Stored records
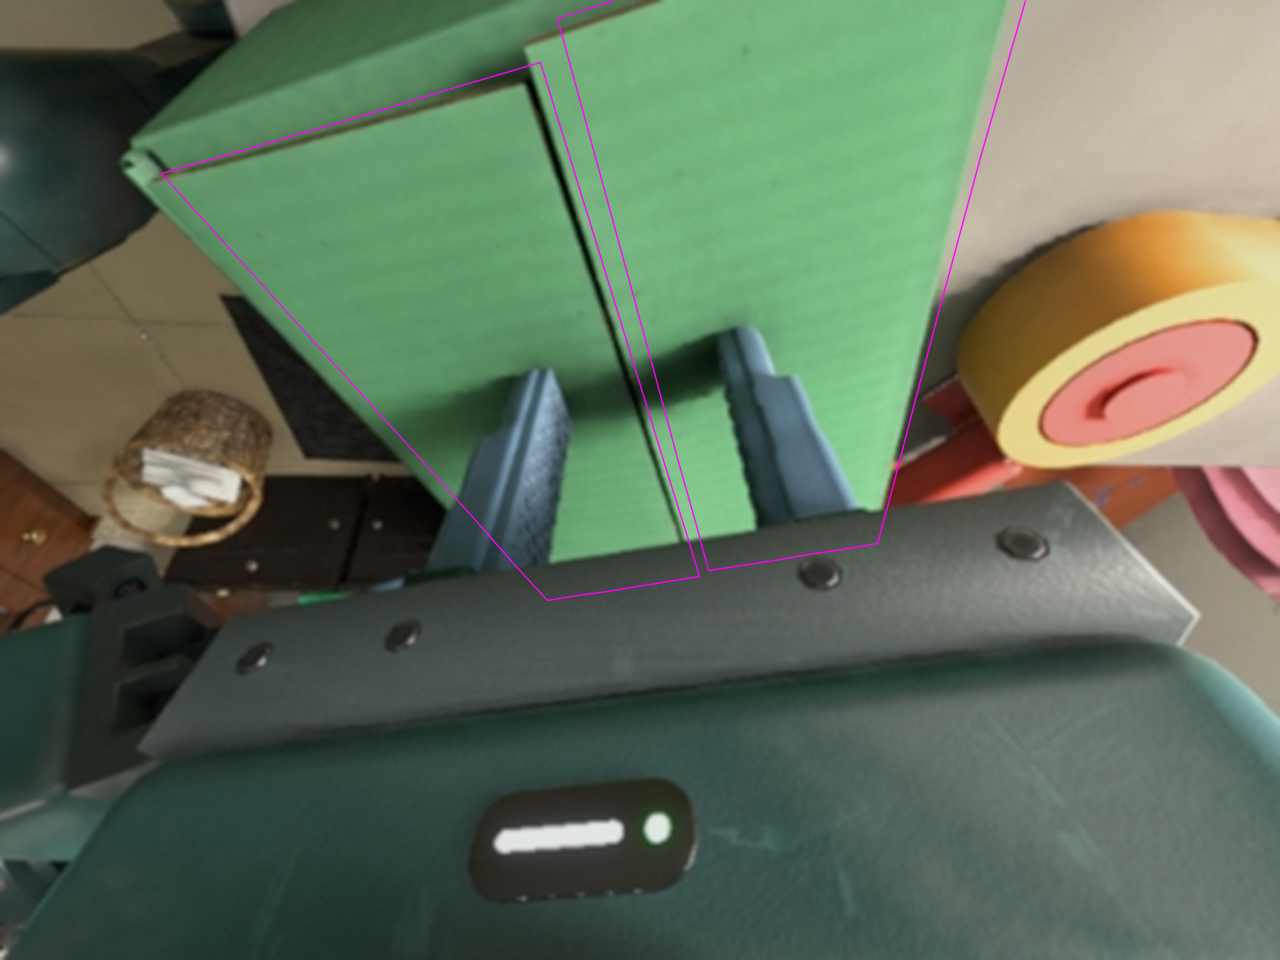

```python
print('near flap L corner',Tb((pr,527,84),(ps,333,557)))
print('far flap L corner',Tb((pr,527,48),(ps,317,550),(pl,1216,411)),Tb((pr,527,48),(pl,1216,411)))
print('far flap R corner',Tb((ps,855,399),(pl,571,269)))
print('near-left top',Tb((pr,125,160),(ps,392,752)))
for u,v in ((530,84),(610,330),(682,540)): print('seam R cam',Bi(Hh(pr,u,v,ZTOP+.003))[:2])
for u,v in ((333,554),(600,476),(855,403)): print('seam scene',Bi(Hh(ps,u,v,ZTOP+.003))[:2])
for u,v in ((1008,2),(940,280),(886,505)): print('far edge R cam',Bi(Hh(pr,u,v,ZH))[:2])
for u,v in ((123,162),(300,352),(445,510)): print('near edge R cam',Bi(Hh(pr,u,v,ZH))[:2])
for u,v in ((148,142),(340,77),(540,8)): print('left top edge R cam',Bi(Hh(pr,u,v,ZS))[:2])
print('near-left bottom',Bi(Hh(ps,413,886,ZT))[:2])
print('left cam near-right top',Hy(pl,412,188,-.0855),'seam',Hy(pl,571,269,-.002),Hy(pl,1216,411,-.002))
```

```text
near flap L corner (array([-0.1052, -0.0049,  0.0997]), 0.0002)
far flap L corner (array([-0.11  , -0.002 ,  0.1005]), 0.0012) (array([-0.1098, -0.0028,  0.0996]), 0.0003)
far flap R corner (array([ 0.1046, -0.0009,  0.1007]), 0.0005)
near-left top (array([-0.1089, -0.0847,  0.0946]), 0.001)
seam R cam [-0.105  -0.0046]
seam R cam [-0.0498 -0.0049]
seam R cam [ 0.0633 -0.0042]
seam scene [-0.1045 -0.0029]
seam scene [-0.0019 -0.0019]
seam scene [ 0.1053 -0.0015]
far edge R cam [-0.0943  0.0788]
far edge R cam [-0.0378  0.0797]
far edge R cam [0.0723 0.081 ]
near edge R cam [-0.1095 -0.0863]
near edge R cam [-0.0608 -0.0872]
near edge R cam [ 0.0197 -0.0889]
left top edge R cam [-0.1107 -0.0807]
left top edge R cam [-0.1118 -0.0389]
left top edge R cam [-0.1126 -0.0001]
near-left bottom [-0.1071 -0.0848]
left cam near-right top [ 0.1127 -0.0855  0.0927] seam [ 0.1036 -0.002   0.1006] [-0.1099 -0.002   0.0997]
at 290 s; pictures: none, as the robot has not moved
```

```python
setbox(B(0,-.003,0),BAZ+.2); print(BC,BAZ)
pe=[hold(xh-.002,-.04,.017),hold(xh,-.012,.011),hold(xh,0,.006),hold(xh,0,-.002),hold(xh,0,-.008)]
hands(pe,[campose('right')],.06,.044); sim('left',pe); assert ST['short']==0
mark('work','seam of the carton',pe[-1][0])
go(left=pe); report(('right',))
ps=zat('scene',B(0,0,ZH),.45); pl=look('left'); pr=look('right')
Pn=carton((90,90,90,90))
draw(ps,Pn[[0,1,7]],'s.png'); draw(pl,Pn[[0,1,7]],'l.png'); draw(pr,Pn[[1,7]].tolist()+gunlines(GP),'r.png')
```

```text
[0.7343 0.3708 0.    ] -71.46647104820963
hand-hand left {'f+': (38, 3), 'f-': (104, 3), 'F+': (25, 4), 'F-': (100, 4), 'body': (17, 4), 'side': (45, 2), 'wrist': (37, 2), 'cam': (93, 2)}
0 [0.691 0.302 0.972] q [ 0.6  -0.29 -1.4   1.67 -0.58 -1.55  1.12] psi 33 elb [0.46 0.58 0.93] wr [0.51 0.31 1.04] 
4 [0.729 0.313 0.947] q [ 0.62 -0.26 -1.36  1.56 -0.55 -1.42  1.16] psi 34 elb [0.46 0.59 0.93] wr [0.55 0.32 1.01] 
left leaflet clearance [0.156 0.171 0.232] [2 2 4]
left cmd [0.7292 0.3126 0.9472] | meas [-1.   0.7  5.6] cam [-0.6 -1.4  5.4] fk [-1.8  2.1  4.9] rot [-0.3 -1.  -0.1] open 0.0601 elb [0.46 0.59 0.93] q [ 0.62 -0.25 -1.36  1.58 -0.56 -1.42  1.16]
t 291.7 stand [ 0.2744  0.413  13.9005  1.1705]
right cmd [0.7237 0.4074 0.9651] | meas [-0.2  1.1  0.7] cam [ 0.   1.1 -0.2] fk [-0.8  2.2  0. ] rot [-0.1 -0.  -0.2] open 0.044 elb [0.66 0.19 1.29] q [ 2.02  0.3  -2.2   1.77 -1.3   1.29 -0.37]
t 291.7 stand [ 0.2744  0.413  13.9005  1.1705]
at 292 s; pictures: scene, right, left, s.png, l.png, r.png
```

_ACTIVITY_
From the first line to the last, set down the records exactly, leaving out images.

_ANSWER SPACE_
```python
print('near flap L corner',Tb((pr,527,84),(ps,333,557)))
print('far flap L corner',Tb((pr,527,48),(ps,317,550),(pl,1216,411)),Tb((pr,527,48),(pl,1216,411)))
print('far flap R corner',Tb((ps,855,399),(pl,571,269)))
print('near-left top',Tb((pr,125,160),(ps,392,752)))
for u,v in ((530,84),(610,330),(682,540)): print('seam R cam',Bi(Hh(pr,u,v,ZTOP+.003))[:2])
for u,v in ((333,554),(600,476),(855,403)): print('seam scene',Bi(Hh(ps,u,v,ZTOP+.003))[:2])
for u,v in ((1008,2),(940,280),(886,505)): print('far edge R cam',Bi(Hh(pr,u,v,ZH))[:2])
for u,v in ((123,162),(300,352),(445,510)): print('near edge R cam',Bi(Hh(pr,u,v,ZH))[:2])
for u,v in ((148,142),(340,77),(540,8)): print('left top edge R cam',Bi(Hh(pr,u,v,ZS))[:2])
print('near-left bottom',Bi(Hh(ps,413,886,ZT))[:2])
print('left cam near-right top',Hy(pl,412,188,-.0855),'seam',Hy(pl,571,269,-.002),Hy(pl,1216,411,-.002))
```

```text
near flap L corner (array([-0.1052, -0.0049,  0.0997]), 0.0002)
far flap L corner (array([-0.11  , -0.002 ,  0.1005]), 0.0012) (array([-0.1098, -0.0028,  0.0996]), 0.0003)
far flap R corner (array([ 0.1046, -0.0009,  0.1007]), 0.0005)
near-left top (array([-0.1089, -0.0847,  0.0946]), 0.001)
seam R cam [-0.105  -0.0046]
seam R cam [-0.0498 -0.0049]
seam R cam [ 0.0633 -0.0042]
seam scene [-0.1045 -0.0029]
seam scene [-0.0019 -0.0019]
seam scene [ 0.1053 -0.0015]
far edge R cam [-0.0943  0.0788]
far edge R cam [-0.0378  0.0797]
far edge R cam [0.0723 0.081 ]
near edge R cam [-0.1095 -0.0863]
near edge R cam [-0.0608 -0.0872]
near edge R cam [ 0.0197 -0.0889]
left top edge R cam [-0.1107 -0.0807]
left top edge R cam [-0.1118 -0.0389]
left top edge R cam [-0.1126 -0.0001]
near-left bottom [-0.1071 -0.0848]
left cam near-right top [ 0.1127 -0.0855  0.0927] seam [ 0.1036 -0.002   0.1006] [-0.1099 -0.002   0.0997]
at 290 s; pictures: none, as the robot has not moved
```

```python
setbox(B(0,-.003,0),BAZ+.2); print(BC,BAZ)
pe=[hold(xh-.002,-.04,.017),hold(xh,-.012,.011),hold(xh,0,.006),hold(xh,0,-.002),hold(xh,0,-.008)]
hands(pe,[campose('right')],.06,.044); sim('left',pe); assert ST['short']==0
mark('work','seam of the carton',pe[-1][0])
go(left=pe); report(('right',))
ps=zat('scene',B(0,0,ZH),.45); pl=look('left'); pr=look('right')
Pn=carton((90,90,90,90))
draw(ps,Pn[[0,1,7]],'s.png'); draw(pl,Pn[[0,1,7]],'l.png'); draw(pr,Pn[[1,7]].tolist()+gunlines(GP),'r.png')
```

```text
[0.7343 0.3708 0.    ] -71.46647104820963
hand-hand left {'f+': (38, 3), 'f-': (104, 3), 'F+': (25, 4), 'F-': (100, 4), 'body': (17, 4), 'side': (45, 2), 'wrist': (37, 2), 'cam': (93, 2)}
0 [0.691 0.302 0.972] q [ 0.6  -0.29 -1.4   1.67 -0.58 -1.55  1.12] psi 33 elb [0.46 0.58 0.93] wr [0.51 0.31 1.04] 
4 [0.729 0.313 0.947] q [ 0.62 -0.26 -1.36  1.56 -0.55 -1.42  1.16] psi 34 elb [0.46 0.59 0.93] wr [0.55 0.32 1.01] 
left leaflet clearance [0.156 0.171 0.232] [2 2 4]
left cmd [0.7292 0.3126 0.9472] | meas [-1.   0.7  5.6] cam [-0.6 -1.4  5.4] fk [-1.8  2.1  4.9] rot [-0.3 -1.  -0.1] open 0.0601 elb [0.46 0.59 0.93] q [ 0.62 -0.25 -1.36  1.58 -0.56 -1.42  1.16]
t 291.7 stand [ 0.2744  0.413  13.9005  1.1705]
right cmd [0.7237 0.4074 0.9651] | meas [-0.2  1.1  0.7] cam [ 0.   1.1 -0.2] fk [-0.8  2.2  0. ] rot [-0.1 -0.  -0.2] open 0.044 elb [0.66 0.19 1.29] q [ 2.02  0.3  -2.2   1.77 -1.3   1.29 -0.37]
t 291.7 stand [ 0.2744  0.413  13.9005  1.1705]
at 292 s; pictures: scene, right, left, s.png, l.png, r.png
```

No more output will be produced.